It was finally time to close. People had been flooding in and out of the bakery all night, tired from long weeks at work and needing something sweet. I rang up the final customer and ducked my head behind the counter to grab some cleaning supplies. I heard the bell on the door jingle, signaling they had left. I sighed to myself, wondering how long it was going to take for me to close. It was already so late. Suddenly, I heard the bell jingle again. I popped my head up quickly to see who it was.

"Do you love me?" (Y/N) looked at me with desperate eyes.

I stopped, avoiding her gaze, my eyes drawn to the white blanket she clutched in her hand. Damn you, Eren, I cursed to myself. If only I had just let (Y/N) freeze...

I noticed that I still hadn't spoken. I tried to find the words, but could think of nothing to say. I wasn't prepared for that kind of question— or this kind of confrontation either, for that matter. It was very unlike (Y/N) to be so forward towards something trivial like this. Why didn't she turn her back on it, like before?

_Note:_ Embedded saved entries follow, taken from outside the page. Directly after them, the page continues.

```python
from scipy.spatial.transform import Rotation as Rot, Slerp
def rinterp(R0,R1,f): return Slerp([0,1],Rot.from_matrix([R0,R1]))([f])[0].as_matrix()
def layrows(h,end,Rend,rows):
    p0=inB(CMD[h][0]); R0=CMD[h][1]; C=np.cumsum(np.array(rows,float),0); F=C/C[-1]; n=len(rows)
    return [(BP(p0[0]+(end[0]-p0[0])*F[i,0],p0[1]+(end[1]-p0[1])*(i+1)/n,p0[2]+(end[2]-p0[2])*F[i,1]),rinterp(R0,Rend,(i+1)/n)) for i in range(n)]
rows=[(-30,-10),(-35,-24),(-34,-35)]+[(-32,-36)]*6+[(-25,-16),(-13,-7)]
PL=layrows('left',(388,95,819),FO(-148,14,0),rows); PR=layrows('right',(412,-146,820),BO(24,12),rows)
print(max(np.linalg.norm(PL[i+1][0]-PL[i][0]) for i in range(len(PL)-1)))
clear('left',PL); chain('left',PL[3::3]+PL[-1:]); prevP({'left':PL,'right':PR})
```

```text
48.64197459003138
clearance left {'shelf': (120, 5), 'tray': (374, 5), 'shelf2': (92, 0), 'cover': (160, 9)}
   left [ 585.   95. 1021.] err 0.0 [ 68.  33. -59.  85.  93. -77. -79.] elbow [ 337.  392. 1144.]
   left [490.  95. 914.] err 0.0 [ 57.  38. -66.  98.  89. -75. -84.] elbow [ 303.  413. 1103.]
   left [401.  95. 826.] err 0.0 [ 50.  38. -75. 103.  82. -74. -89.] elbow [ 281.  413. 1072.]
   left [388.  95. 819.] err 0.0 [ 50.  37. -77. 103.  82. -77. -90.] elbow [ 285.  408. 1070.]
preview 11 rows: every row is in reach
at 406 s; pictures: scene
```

"Why?" she asked. I stared up at her face. It was flushed with color, and her expression was painted with anguish and confusion. Her head was titled towards me and her eyes burned into mine.

"I—" I pushed my hair out of my eyes and looked towards the floor. I didn't want to see her face when I said it: "If I knew the answer to that, I probably would've found a way to stop liking you."

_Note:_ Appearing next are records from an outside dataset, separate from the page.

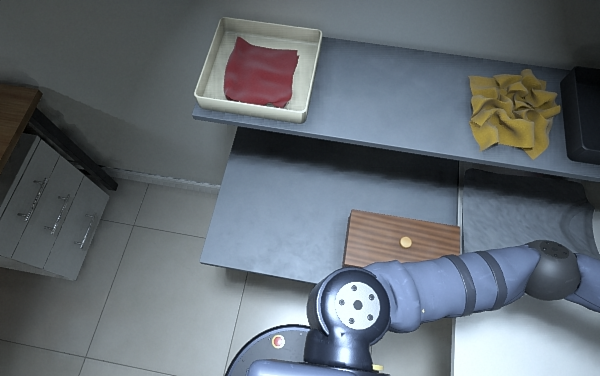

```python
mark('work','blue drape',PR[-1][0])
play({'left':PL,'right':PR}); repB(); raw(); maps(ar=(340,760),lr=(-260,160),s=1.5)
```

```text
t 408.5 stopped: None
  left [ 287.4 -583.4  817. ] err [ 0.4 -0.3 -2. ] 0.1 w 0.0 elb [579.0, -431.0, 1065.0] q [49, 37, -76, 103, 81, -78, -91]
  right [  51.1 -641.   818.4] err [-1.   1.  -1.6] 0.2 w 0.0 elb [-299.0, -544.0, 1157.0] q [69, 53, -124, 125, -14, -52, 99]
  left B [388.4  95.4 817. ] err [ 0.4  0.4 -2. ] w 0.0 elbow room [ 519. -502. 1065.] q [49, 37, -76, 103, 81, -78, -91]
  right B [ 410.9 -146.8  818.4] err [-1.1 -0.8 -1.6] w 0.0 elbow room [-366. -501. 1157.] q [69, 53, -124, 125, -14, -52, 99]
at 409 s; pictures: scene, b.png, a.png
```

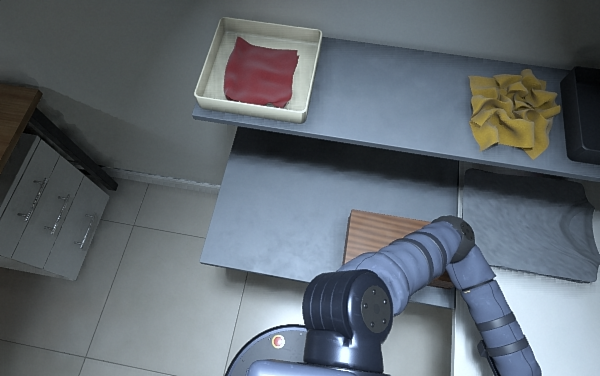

I heard (Y/N) take a step towards me. "But, I thought you hated me," she said.

I timidly raised my eyes to meet hers. "I don't."

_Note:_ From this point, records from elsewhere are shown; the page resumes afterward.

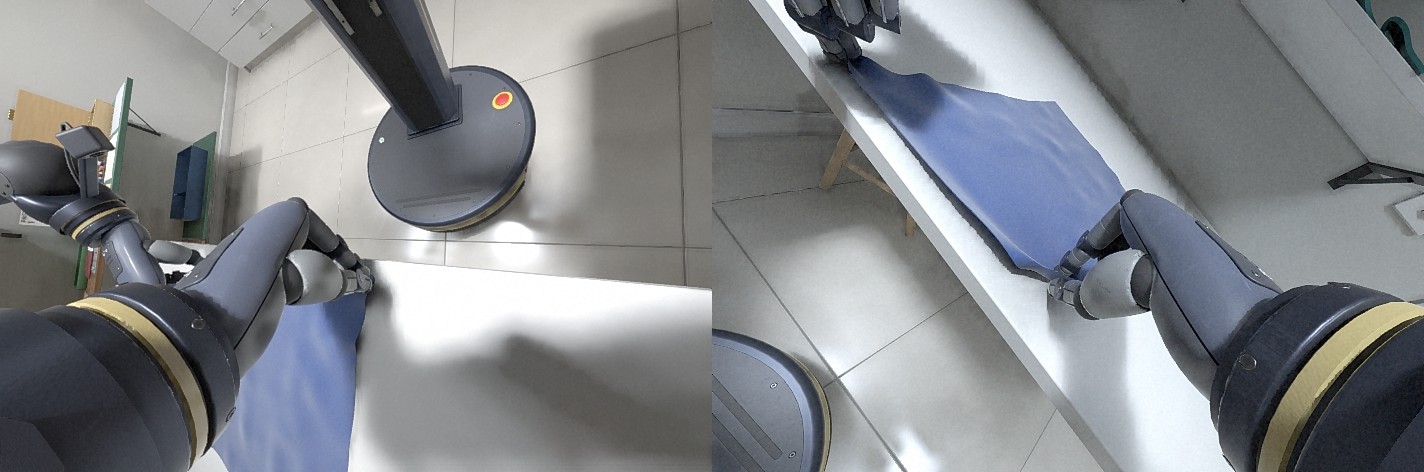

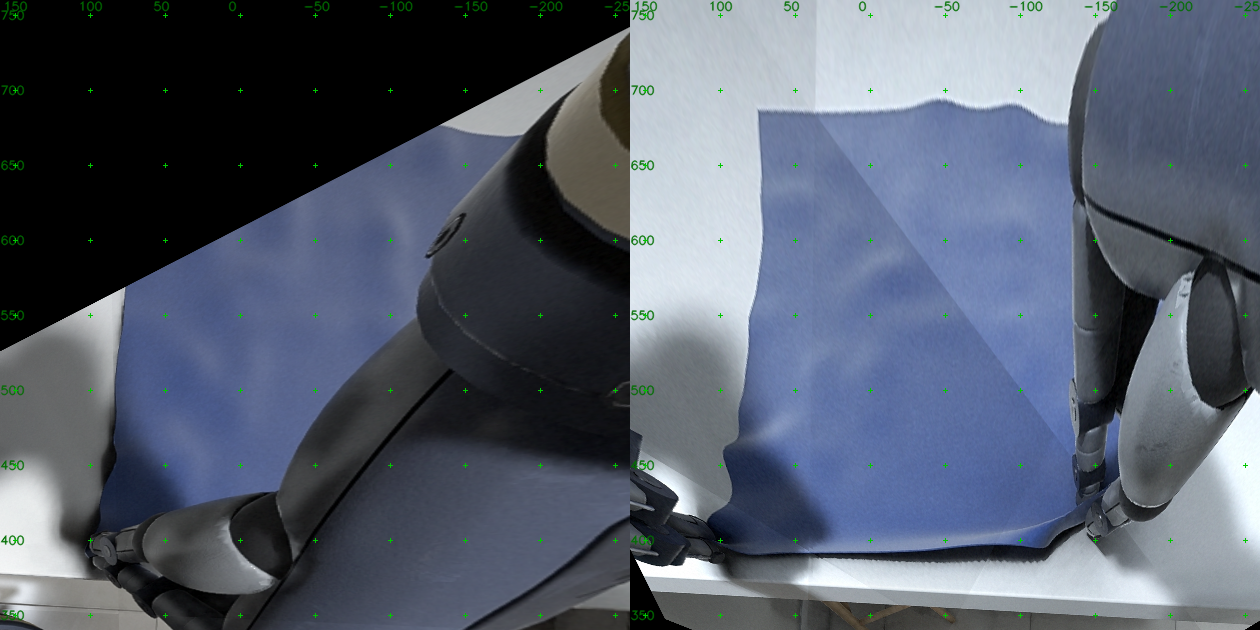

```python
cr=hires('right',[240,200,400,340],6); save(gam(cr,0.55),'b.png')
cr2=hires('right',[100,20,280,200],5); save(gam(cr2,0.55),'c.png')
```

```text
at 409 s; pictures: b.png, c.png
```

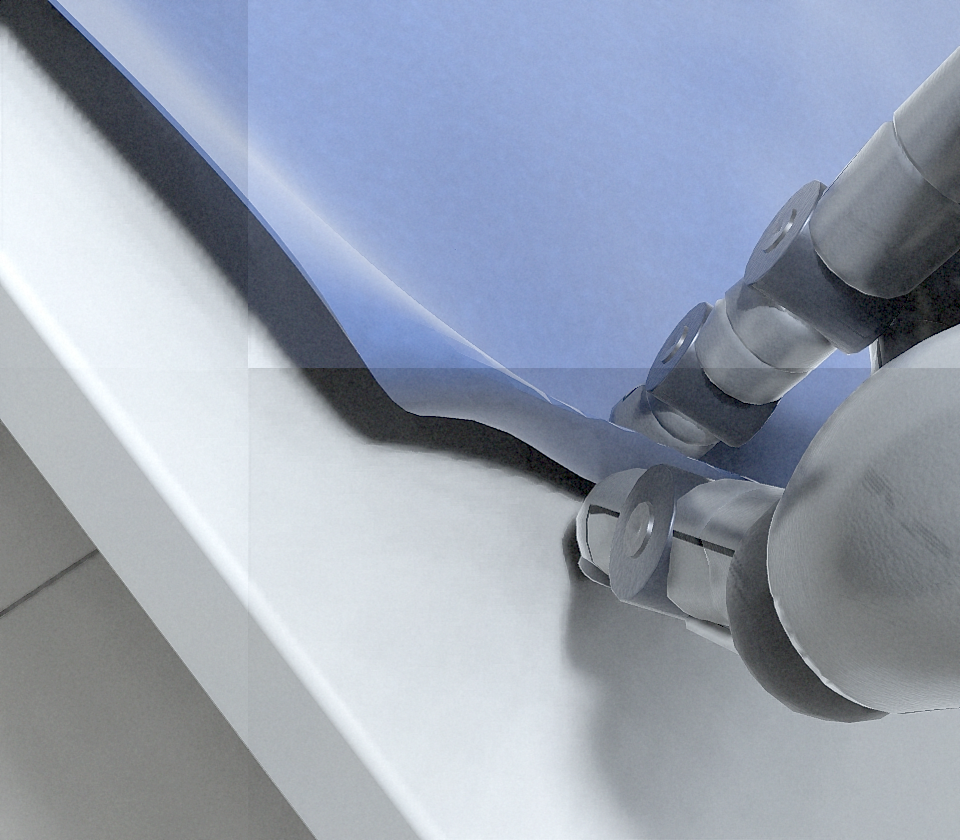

We paused for a moment, taking in each other's appearances, trying to understand the other. Why would you come here, (Y/N)? Why couldn't you just leave it?

... It's too late to ask that, Armin said. Try to resolve what's happening now.

Too late to ask? I felt anger welling up inside me. Why could I never get an answer from her?!

It seemed like, in no matter what situation, (Y/N) always had the upper hand. What I did to her meant nothing, because my love was one-sided. Whether she had noticed or not, I was wrapped around her finger. She had beaten me so many times, changing my mood in a second. How many times had she left me feeling broken? How could I give her this power over me? I knew it was because of my feelings for her, and the fact that those feelings would never be reciprocated. I knew I was fighting a losing battle. I knew that no matter how hard I tried to beat her, she would always prevail.

And it made me angry.

I knew that if I gave up here and pushed her away, I would win. It would be over and the small amount of dignity I had would survive. If I was lucky, which I hoped I was, maybe she'd feel broken for once, too. Maybe, even if she didn't care about me at all, she'd still feel a tinge of something.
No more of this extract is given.